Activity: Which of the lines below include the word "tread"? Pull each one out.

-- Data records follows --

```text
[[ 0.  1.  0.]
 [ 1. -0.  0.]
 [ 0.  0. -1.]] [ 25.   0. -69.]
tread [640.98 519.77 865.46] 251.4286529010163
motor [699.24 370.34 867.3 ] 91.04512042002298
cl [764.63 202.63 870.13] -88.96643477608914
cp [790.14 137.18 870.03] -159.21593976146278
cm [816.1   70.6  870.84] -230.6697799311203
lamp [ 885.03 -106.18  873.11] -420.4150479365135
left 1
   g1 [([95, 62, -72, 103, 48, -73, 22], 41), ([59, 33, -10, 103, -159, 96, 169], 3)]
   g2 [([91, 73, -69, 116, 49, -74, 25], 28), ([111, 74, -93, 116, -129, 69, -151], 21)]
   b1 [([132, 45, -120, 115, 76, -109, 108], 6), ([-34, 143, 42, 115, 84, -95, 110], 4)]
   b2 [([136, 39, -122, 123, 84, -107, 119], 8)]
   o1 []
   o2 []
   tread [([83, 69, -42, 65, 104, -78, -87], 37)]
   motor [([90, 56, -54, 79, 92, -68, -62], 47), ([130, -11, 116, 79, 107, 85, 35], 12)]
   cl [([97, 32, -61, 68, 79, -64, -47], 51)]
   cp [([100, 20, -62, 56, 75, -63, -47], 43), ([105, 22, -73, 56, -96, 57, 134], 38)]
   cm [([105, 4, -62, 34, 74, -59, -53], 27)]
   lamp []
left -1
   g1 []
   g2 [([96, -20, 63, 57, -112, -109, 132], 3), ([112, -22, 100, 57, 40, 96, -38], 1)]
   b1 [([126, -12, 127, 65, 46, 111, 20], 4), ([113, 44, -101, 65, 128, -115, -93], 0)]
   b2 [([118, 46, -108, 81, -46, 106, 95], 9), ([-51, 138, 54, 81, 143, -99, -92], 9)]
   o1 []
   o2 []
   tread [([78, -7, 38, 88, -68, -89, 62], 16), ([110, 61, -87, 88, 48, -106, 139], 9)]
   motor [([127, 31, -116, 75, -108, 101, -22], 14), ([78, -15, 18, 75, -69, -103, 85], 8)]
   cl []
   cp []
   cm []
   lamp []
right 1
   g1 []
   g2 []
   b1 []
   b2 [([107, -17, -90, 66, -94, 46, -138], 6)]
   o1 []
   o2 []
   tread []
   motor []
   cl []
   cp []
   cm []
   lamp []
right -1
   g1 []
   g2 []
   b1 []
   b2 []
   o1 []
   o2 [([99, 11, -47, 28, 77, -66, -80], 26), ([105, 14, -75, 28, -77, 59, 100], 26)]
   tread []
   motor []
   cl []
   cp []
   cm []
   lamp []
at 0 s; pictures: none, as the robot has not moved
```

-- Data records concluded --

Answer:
tread [640.98 519.77 865.46] 251.4286529010163
   tread [([83, 69, -42, 65, 104, -78, -87], 37)]
   tread [([78, -7, 38, 88, -68, -89, 62], 16), ([110, 61, -87, 88, 48, -106, 139], 9)]
   tread []
   tread []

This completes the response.